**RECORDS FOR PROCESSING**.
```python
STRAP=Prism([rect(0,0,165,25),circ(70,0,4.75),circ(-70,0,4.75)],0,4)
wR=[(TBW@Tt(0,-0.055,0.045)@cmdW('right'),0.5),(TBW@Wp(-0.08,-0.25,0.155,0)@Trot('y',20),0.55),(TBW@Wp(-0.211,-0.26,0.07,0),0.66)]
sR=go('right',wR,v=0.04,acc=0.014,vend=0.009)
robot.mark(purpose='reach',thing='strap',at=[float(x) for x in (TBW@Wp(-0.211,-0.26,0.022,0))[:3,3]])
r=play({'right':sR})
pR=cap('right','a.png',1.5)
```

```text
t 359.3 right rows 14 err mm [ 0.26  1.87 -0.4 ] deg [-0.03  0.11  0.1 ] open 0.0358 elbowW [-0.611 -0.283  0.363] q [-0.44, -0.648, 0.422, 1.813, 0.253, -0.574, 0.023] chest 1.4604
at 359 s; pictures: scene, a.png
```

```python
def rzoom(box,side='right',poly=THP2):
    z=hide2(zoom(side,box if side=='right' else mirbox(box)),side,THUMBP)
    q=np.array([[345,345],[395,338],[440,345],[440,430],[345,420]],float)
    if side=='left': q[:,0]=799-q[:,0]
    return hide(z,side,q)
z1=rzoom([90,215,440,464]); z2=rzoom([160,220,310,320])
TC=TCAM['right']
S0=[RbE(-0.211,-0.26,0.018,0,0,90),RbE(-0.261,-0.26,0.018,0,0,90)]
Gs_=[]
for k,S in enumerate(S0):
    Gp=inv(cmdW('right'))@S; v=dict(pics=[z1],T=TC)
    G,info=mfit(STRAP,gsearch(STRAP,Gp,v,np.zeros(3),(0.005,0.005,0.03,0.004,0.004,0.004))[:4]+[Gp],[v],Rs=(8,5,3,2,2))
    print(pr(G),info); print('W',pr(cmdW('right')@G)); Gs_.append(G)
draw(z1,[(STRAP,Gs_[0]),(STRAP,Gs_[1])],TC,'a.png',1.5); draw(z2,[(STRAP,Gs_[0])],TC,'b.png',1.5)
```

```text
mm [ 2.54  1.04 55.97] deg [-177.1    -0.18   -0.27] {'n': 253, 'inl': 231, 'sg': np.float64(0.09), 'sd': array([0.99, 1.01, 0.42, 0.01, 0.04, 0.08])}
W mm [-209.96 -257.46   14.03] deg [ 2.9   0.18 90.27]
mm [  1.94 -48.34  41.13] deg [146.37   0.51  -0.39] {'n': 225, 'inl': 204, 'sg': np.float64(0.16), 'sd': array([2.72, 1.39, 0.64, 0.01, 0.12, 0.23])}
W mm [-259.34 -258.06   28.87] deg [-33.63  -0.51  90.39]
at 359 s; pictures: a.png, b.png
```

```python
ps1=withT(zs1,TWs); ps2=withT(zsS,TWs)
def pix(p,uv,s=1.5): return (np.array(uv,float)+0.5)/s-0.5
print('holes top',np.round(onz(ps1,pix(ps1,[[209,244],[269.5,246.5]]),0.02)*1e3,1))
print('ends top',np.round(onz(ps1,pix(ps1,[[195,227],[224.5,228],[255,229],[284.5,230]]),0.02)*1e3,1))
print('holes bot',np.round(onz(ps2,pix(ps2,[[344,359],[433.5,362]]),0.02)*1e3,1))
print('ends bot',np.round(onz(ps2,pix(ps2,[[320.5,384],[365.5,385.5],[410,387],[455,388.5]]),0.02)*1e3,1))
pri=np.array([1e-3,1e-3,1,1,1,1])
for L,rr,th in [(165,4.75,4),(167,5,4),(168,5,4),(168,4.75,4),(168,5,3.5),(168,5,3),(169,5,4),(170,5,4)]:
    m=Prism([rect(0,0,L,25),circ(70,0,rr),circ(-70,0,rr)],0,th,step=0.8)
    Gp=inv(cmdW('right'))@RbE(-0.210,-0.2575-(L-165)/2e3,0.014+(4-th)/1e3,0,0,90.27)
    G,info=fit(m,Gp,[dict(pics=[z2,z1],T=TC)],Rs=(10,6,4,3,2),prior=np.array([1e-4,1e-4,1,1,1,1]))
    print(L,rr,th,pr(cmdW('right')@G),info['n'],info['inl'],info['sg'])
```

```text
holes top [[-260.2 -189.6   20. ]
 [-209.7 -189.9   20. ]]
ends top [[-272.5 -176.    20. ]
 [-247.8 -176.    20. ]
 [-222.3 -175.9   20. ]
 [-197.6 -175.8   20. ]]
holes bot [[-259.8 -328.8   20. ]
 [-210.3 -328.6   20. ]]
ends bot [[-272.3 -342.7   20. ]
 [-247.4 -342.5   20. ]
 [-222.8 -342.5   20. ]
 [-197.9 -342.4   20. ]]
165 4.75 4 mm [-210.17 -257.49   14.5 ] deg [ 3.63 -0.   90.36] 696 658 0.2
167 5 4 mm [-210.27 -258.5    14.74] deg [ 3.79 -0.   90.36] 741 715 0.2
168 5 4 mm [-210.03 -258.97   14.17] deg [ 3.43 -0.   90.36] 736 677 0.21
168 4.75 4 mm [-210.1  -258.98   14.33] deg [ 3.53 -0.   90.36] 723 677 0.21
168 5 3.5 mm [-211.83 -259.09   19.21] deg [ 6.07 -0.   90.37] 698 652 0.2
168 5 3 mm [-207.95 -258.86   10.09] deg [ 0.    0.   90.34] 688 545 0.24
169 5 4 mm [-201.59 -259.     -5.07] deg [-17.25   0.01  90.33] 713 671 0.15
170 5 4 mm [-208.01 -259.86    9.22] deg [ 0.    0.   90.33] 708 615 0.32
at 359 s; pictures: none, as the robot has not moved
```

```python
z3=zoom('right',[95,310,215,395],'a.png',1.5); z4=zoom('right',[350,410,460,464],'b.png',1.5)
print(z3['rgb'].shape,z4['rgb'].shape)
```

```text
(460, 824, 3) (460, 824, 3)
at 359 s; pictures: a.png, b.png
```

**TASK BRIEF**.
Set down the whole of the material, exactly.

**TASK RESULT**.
```python
STRAP=Prism([rect(0,0,165,25),circ(70,0,4.75),circ(-70,0,4.75)],0,4)
wR=[(TBW@Tt(0,-0.055,0.045)@cmdW('right'),0.5),(TBW@Wp(-0.08,-0.25,0.155,0)@Trot('y',20),0.55),(TBW@Wp(-0.211,-0.26,0.07,0),0.66)]
sR=go('right',wR,v=0.04,acc=0.014,vend=0.009)
robot.mark(purpose='reach',thing='strap',at=[float(x) for x in (TBW@Wp(-0.211,-0.26,0.022,0))[:3,3]])
r=play({'right':sR})
pR=cap('right','a.png',1.5)
```

```text
t 359.3 right rows 14 err mm [ 0.26  1.87 -0.4 ] deg [-0.03  0.11  0.1 ] open 0.0358 elbowW [-0.611 -0.283  0.363] q [-0.44, -0.648, 0.422, 1.813, 0.253, -0.574, 0.023] chest 1.4604
at 359 s; pictures: scene, a.png
```

```python
def rzoom(box,side='right',poly=THP2):
    z=hide2(zoom(side,box if side=='right' else mirbox(box)),side,THUMBP)
    q=np.array([[345,345],[395,338],[440,345],[440,430],[345,420]],float)
    if side=='left': q[:,0]=799-q[:,0]
    return hide(z,side,q)
z1=rzoom([90,215,440,464]); z2=rzoom([160,220,310,320])
TC=TCAM['right']
S0=[RbE(-0.211,-0.26,0.018,0,0,90),RbE(-0.261,-0.26,0.018,0,0,90)]
Gs_=[]
for k,S in enumerate(S0):
    Gp=inv(cmdW('right'))@S; v=dict(pics=[z1],T=TC)
    G,info=mfit(STRAP,gsearch(STRAP,Gp,v,np.zeros(3),(0.005,0.005,0.03,0.004,0.004,0.004))[:4]+[Gp],[v],Rs=(8,5,3,2,2))
    print(pr(G),info); print('W',pr(cmdW('right')@G)); Gs_.append(G)
draw(z1,[(STRAP,Gs_[0]),(STRAP,Gs_[1])],TC,'a.png',1.5); draw(z2,[(STRAP,Gs_[0])],TC,'b.png',1.5)
```

```text
mm [ 2.54  1.04 55.97] deg [-177.1    -0.18   -0.27] {'n': 253, 'inl': 231, 'sg': np.float64(0.09), 'sd': array([0.99, 1.01, 0.42, 0.01, 0.04, 0.08])}
W mm [-209.96 -257.46   14.03] deg [ 2.9   0.18 90.27]
mm [  1.94 -48.34  41.13] deg [146.37   0.51  -0.39] {'n': 225, 'inl': 204, 'sg': np.float64(0.16), 'sd': array([2.72, 1.39, 0.64, 0.01, 0.12, 0.23])}
W mm [-259.34 -258.06   28.87] deg [-33.63  -0.51  90.39]
at 359 s; pictures: a.png, b.png
```

```python
ps1=withT(zs1,TWs); ps2=withT(zsS,TWs)
def pix(p,uv,s=1.5): return (np.array(uv,float)+0.5)/s-0.5
print('holes top',np.round(onz(ps1,pix(ps1,[[209,244],[269.5,246.5]]),0.02)*1e3,1))
print('ends top',np.round(onz(ps1,pix(ps1,[[195,227],[224.5,228],[255,229],[284.5,230]]),0.02)*1e3,1))
print('holes bot',np.round(onz(ps2,pix(ps2,[[344,359],[433.5,362]]),0.02)*1e3,1))
print('ends bot',np.round(onz(ps2,pix(ps2,[[320.5,384],[365.5,385.5],[410,387],[455,388.5]]),0.02)*1e3,1))
pri=np.array([1e-3,1e-3,1,1,1,1])
for L,rr,th in [(165,4.75,4),(167,5,4),(168,5,4),(168,4.75,4),(168,5,3.5),(168,5,3),(169,5,4),(170,5,4)]:
    m=Prism([rect(0,0,L,25),circ(70,0,rr),circ(-70,0,rr)],0,th,step=0.8)
    Gp=inv(cmdW('right'))@RbE(-0.210,-0.2575-(L-165)/2e3,0.014+(4-th)/1e3,0,0,90.27)
    G,info=fit(m,Gp,[dict(pics=[z2,z1],T=TC)],Rs=(10,6,4,3,2),prior=np.array([1e-4,1e-4,1,1,1,1]))
    print(L,rr,th,pr(cmdW('right')@G),info['n'],info['inl'],info['sg'])
```

```text
holes top [[-260.2 -189.6   20. ]
 [-209.7 -189.9   20. ]]
ends top [[-272.5 -176.    20. ]
 [-247.8 -176.    20. ]
 [-222.3 -175.9   20. ]
 [-197.6 -175.8   20. ]]
holes bot [[-259.8 -328.8   20. ]
 [-210.3 -328.6   20. ]]
ends bot [[-272.3 -342.7   20. ]
 [-247.4 -342.5   20. ]
 [-222.8 -342.5   20. ]
 [-197.9 -342.4   20. ]]
165 4.75 4 mm [-210.17 -257.49   14.5 ] deg [ 3.63 -0.   90.36] 696 658 0.2
167 5 4 mm [-210.27 -258.5    14.74] deg [ 3.79 -0.   90.36] 741 715 0.2
168 5 4 mm [-210.03 -258.97   14.17] deg [ 3.43 -0.   90.36] 736 677 0.21
168 4.75 4 mm [-210.1  -258.98   14.33] deg [ 3.53 -0.   90.36] 723 677 0.21
168 5 3.5 mm [-211.83 -259.09   19.21] deg [ 6.07 -0.   90.37] 698 652 0.2
168 5 3 mm [-207.95 -258.86   10.09] deg [ 0.    0.   90.34] 688 545 0.24
169 5 4 mm [-201.59 -259.     -5.07] deg [-17.25   0.01  90.33] 713 671 0.15
170 5 4 mm [-208.01 -259.86    9.22] deg [ 0.    0.   90.33] 708 615 0.32
at 359 s; pictures: none, as the robot has not moved
```

```python
z3=zoom('right',[95,310,215,395],'a.png',1.5); z4=zoom('right',[350,410,460,464],'b.png',1.5)
print(z3['rgb'].shape,z4['rgb'].shape)
```

```text
(460, 824, 3) (460, 824, 3)
at 359 s; pictures: a.png, b.png
```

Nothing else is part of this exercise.